Thursday, February 9, 2012

Trust, Truth and You

Bookmark and Share By Mike Gutierrez, Senior Account Supervisor

In January 2012, Edelman released the global findings from the 2012 Edelman Trust Barometer – the 12th year of the firm’s annual trust and credibility survey. As we heard, the 2012 Edelman Trust Barometer shows an overall decline in trust globally, with steep declines in the levels of trust in government and business. Government is now the least trusted institution–trailing business, media, and NGOs. Business experienced fewer and generally less severe declines in trust, but has its own hurdles to clear – notably that CEO credibility declined 38 percent, its biggest drop in Barometer history.

A 38 percent decline in CEO credibility is very interesting. It causes corporate communicators to rethink how they use their CEO’s. Often, CEO’s are saved for big announcements that positively impact a large portion of their customers.
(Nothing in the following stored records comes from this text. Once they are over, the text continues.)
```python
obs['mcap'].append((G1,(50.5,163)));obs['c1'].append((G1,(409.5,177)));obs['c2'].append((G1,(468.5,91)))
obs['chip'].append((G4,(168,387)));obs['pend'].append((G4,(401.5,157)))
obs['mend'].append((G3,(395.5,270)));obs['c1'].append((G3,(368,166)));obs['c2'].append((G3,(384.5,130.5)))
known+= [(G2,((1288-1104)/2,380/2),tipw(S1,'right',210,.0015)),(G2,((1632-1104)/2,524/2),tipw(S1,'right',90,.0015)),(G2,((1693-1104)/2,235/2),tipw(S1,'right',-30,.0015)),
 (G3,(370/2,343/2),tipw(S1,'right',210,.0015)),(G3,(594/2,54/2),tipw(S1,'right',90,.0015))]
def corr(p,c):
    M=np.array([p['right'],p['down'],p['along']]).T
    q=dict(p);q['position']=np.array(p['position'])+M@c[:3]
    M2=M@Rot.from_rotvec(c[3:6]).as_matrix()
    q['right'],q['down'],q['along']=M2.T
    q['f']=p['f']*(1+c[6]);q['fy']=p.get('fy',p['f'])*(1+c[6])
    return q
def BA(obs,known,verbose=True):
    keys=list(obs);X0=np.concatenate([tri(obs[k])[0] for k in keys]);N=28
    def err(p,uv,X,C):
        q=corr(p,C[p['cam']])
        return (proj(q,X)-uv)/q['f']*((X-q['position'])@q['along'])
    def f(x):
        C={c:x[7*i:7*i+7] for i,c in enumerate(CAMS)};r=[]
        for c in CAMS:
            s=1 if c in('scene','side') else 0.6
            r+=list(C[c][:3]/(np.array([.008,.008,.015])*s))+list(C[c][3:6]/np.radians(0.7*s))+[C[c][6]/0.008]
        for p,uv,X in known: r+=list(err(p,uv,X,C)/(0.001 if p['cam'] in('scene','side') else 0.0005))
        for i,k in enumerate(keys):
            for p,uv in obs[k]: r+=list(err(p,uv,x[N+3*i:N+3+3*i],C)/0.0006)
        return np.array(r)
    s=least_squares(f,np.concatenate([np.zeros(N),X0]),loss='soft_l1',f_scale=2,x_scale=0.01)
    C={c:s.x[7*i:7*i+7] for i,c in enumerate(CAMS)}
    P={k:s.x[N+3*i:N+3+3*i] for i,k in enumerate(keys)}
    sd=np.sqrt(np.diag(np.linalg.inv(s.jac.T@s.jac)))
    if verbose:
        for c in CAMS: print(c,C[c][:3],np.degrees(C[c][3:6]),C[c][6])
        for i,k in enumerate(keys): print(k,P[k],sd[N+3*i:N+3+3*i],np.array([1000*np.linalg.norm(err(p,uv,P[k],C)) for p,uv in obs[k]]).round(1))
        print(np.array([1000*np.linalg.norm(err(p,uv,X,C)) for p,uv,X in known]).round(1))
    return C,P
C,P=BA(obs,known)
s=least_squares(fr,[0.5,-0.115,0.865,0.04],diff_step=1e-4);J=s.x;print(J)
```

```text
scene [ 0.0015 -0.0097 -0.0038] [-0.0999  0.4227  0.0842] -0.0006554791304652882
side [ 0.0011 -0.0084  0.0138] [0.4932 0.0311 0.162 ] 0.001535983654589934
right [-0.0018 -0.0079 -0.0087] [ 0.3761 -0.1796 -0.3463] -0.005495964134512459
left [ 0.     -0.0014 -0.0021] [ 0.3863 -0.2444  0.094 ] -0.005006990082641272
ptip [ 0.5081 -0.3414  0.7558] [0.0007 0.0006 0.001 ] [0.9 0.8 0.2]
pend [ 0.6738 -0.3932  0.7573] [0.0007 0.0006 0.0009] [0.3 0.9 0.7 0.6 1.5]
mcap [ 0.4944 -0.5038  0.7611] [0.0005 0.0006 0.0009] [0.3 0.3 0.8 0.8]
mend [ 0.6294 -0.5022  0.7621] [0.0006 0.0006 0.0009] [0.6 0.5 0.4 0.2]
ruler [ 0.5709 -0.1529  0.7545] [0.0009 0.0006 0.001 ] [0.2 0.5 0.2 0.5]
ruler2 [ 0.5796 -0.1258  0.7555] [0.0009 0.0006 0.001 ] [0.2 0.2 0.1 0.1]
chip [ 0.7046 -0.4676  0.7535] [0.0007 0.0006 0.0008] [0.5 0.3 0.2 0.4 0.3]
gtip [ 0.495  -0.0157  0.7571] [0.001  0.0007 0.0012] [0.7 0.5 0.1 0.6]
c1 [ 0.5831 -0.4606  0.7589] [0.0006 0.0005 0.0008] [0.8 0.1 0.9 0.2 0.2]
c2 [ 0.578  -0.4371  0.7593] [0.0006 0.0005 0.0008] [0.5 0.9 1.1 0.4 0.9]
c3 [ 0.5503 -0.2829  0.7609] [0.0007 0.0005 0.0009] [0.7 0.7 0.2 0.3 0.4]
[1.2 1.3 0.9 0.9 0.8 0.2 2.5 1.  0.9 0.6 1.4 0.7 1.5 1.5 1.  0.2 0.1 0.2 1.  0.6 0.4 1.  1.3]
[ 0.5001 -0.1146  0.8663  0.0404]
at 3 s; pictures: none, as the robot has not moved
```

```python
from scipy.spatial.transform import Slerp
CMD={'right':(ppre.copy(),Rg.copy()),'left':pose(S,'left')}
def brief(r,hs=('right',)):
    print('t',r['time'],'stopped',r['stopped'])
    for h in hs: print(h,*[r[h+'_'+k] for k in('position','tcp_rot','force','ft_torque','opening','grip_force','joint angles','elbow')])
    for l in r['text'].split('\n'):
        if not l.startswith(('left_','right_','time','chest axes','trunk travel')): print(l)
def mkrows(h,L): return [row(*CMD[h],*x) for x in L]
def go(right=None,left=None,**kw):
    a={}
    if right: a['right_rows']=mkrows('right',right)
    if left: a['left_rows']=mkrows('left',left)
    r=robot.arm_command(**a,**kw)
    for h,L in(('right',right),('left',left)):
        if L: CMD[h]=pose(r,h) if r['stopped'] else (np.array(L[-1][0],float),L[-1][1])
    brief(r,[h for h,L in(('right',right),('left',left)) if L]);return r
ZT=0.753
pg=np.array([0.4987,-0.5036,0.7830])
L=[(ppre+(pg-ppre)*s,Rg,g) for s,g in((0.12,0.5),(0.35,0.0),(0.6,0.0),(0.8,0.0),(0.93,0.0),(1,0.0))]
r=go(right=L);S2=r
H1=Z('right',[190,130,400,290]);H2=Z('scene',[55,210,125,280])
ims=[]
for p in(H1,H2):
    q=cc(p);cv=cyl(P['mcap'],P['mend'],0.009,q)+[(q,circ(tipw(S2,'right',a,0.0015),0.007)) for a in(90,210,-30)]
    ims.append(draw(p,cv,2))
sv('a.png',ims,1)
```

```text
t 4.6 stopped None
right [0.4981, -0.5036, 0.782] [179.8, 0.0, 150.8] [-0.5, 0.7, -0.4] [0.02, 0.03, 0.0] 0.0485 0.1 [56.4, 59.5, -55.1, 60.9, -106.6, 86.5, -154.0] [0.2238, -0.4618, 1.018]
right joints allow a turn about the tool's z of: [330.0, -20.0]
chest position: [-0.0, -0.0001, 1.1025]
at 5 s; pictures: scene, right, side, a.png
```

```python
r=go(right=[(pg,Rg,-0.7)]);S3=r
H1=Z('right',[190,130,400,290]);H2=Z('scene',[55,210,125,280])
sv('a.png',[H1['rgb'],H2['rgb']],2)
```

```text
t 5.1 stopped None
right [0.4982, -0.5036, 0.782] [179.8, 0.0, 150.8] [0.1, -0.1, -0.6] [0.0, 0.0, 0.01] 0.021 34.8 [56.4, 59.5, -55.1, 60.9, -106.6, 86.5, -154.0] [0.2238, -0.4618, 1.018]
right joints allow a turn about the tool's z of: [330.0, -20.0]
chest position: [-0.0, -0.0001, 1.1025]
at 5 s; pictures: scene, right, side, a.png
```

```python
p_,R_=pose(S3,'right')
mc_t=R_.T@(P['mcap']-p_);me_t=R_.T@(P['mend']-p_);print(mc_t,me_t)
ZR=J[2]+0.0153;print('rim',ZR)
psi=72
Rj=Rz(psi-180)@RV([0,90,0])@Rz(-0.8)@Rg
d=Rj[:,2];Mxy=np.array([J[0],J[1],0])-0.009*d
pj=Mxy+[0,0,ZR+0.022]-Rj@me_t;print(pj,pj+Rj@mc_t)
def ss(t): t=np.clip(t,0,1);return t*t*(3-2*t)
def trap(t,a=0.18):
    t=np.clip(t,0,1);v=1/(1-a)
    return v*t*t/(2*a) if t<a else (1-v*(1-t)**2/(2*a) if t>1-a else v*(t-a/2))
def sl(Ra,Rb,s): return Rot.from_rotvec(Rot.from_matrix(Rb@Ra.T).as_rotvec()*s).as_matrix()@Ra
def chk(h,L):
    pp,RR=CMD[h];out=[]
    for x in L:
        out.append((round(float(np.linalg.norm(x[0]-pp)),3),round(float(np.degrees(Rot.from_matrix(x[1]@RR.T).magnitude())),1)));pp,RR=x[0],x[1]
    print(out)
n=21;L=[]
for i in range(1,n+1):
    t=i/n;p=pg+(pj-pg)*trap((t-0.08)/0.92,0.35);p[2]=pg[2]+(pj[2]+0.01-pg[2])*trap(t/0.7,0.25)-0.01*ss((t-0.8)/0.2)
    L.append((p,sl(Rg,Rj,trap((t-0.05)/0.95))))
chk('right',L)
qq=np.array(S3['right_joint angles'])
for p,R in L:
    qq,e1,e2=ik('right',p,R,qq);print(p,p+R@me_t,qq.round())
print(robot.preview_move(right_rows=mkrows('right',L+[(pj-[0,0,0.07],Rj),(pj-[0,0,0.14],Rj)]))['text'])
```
Crisis of varying degrees are generally handled by the communications staff working with operations. But with a 38 percent decline, the data suggests considering a technical expert to explain the facts to media about a given crisis. Erasing the effects of a 38 percent decline and moving the trust curve up will take consistency over time. How will that trust be regained? What can corporate communicators do during a crisis to influence tight-lipped executives to open up with the media? How should media conversations play out during a crisis to increase likelihood of a positive message making the story, effectively neutralizing an otherwise negative story?

Here are some suggestions:

  1. Lead with the truth. Telling a reporter upfront on background exactly what has happened, and admitting fault buys immediate credibility. Usually, a reporter will sense the transparency. That transparency will pave the way for the rest of the conversation, which should focus on what the company is doing to fix the situation.
  2. Focus on the customer. It’s all about the customer. Corporate communicators should realize that the customer experience is what keeps executives up at night. After the fact-finding process, if it’s determined the company is in the wrong, influencing operations executives to apologize publicly is challenging. Often, executives don’t immediately see the business value in apologizing. As communicators, we can’t expect them to intuitively “get it”. They’re not engineered like we are. They need to be led down a path whose end has a company’s most important stakeholder in mind (the customer) by plainly explaining to them that apologizing upfront publicly, telling the media what happened, and offering a solution, will help build trust with customers. When executives are influenced to view a crisis as an opportunity to communicate with customers, and that media are simply the vehicle to carry their message, the decks are stacked in your favor that they will approve moving forward with a statement.
  3. Words matter. Once a company has approved moving forward with a statement, realize that words matter. They will live in the online space forever. Striking the balance between being factual, concise, sympathetic, when the pressure is on is hard. Avoid words like “apparently” “as we understand it” “to our knowledge”. Reporters want to know what you know, not what you think might have “apparently” happened. And, executives want facts too, so that the same situation won’t happen again operationally. Using words like “apparently” usually will not comfort detail-oriented executives. When armed with the truth, it really will set you free.
In the end, telling the truth, consistently over time, will place CEO’s on a positive curve back to Trust!